The phenomenon was described by the German philosopher Martin Heidegger in his landmark book Being and Time. It has also been discussed by philosophers such as John Dewey, Jürgen Habermas, Nikolas Kompridis and Charles Taylor.[1]

Some philosophers, such as Ian Hacking and Nikolas Kompridis, have also described how this ontological understanding can be re-disclosed in various ways (including through innovative forms of philosophical argument).

First and second order disclosure[edit]

The idea of disclosure supposes that the meaning of a word or thing depends upon the context in which we encounter it, including the way of life of which it is a part. For example, a table is part of a context with other things that give it its sense or purpose – e.g. chairs, food, a teapot, pencils, books – and we first learn about it through our everyday experience of it in particular contexts. Its meaning is "given" to us by virtue of its connection to various activities (e.g. writing, eating, conversation), and by qualities (e.g. conviviality) that give it value in relation to such activities. These constitute part of its "conditions of intelligibility."

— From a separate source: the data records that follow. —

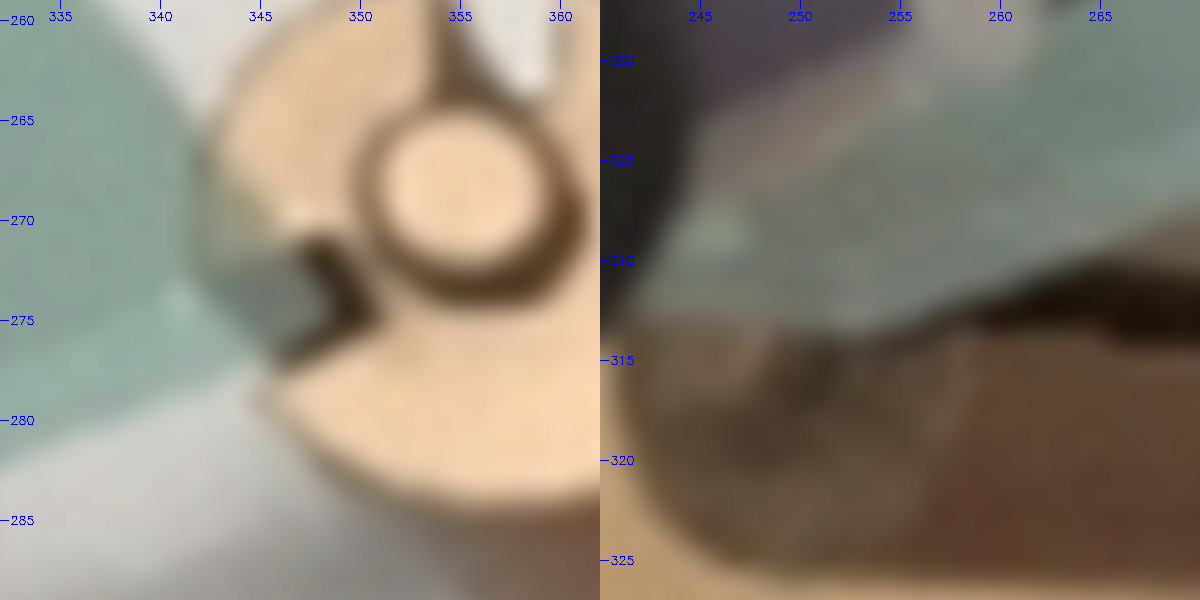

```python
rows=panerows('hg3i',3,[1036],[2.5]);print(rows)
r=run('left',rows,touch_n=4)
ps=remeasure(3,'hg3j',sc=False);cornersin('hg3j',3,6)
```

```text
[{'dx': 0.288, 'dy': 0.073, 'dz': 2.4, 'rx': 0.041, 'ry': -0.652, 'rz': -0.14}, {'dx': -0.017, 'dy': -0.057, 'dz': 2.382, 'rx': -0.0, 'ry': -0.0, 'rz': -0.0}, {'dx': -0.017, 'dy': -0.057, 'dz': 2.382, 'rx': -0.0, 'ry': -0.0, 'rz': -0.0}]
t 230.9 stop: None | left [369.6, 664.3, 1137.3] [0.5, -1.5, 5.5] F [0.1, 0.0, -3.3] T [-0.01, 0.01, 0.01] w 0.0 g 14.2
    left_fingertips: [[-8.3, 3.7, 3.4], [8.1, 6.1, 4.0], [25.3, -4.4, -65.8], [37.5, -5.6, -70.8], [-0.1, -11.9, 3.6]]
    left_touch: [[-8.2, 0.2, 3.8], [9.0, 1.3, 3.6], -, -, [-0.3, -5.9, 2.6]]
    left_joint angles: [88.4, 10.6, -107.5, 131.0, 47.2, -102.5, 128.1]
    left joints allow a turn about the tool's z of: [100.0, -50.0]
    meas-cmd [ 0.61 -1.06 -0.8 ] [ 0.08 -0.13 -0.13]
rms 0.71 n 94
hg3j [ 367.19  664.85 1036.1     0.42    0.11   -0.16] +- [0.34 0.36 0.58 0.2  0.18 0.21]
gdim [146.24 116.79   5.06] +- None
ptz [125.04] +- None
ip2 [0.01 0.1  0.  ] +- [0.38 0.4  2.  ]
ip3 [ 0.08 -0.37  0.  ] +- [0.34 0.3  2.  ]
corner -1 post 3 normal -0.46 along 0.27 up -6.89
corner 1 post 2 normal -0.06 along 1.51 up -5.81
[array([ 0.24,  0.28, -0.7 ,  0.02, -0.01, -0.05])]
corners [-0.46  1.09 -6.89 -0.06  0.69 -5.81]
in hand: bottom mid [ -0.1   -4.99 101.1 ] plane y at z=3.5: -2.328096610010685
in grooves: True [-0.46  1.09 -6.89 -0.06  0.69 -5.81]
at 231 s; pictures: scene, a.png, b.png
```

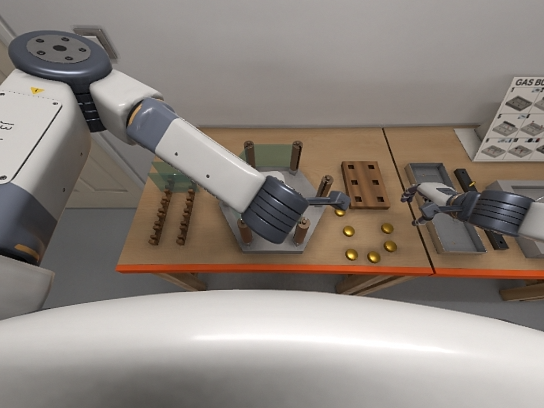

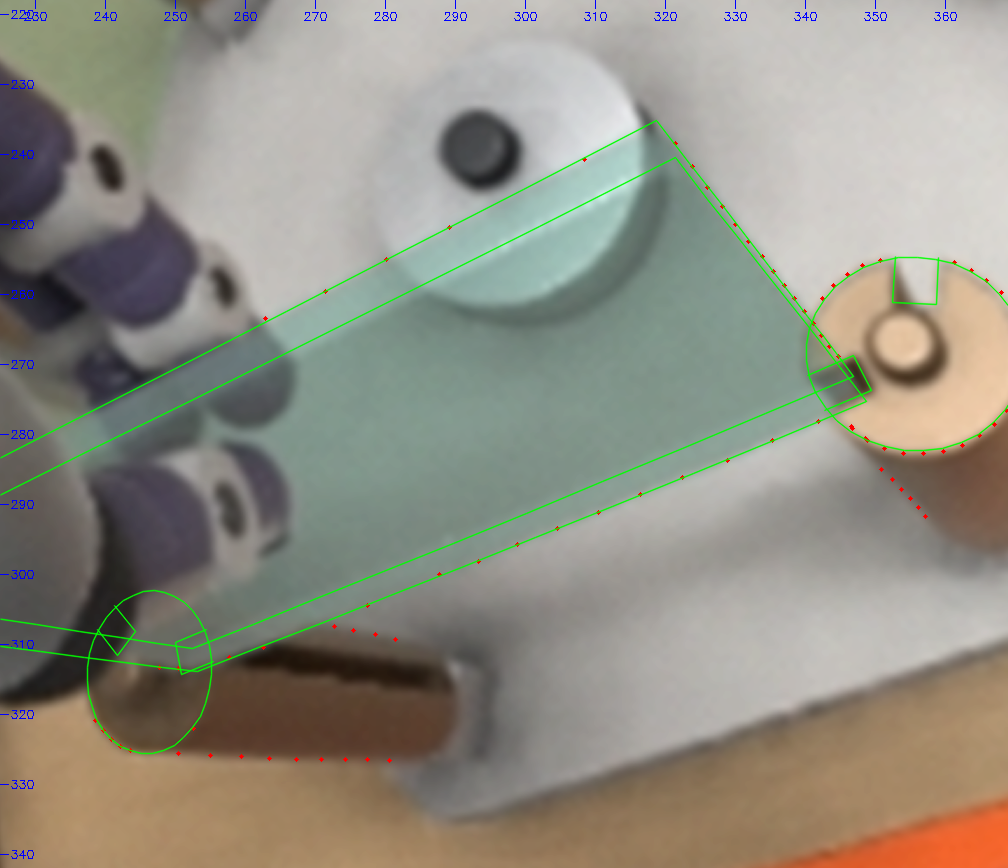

The implication is that we are always already "thrown" into these conditions, that is, thrown into a prior understanding of the things which we encounter on a daily basis – an understanding that is already somewhat meaningful and coherent. However, our understanding cannot be made fully conscious or knowable at one time, since this background understanding isn't itself an object:

According to Nikolas Kompridis, the initial disclosure of an ontological world is said to be "pre-reflective" or first-order disclosure.[3] However, this so-called first-order disclosure is not fixed, as it can vary across historical time and cultural space. As well, Kompridis has described a kind of second-order or reflective disclosure. Whereas first-order disclosure involves an implicit, unconscious and largely passive relation to meaning, reflective disclosure is an explicit re-working of meaning and the terms used to make sense of ourselves and the world, through the "refocusing" or "de-centering" of our understanding. Reflective disclosure is thus a way of acting back upon conditions of intelligibility, in order to clarify or reshape our background understanding. Because of this, reflective disclosure also affects conditions of possibility by impacting on such basic questions as "what counts as a thing, what counts as true/false, and what it makes sense to do."[4]

While some philosophers, notably Jürgen Habermas and Richard Rorty, claim that disclosure is an aesthetic phenomenon (supposedly, neither rational nor cognitive, and therefore not philosophical), disclosive arguments have been employed in many contexts that are not primarily considered literary or "aesthetic," and some philosophers have argued for the importance of disclosure's (not to mention, aesthetics') place in human reason, most notably Nikolas Kompridis and Charles Taylor.[5][6]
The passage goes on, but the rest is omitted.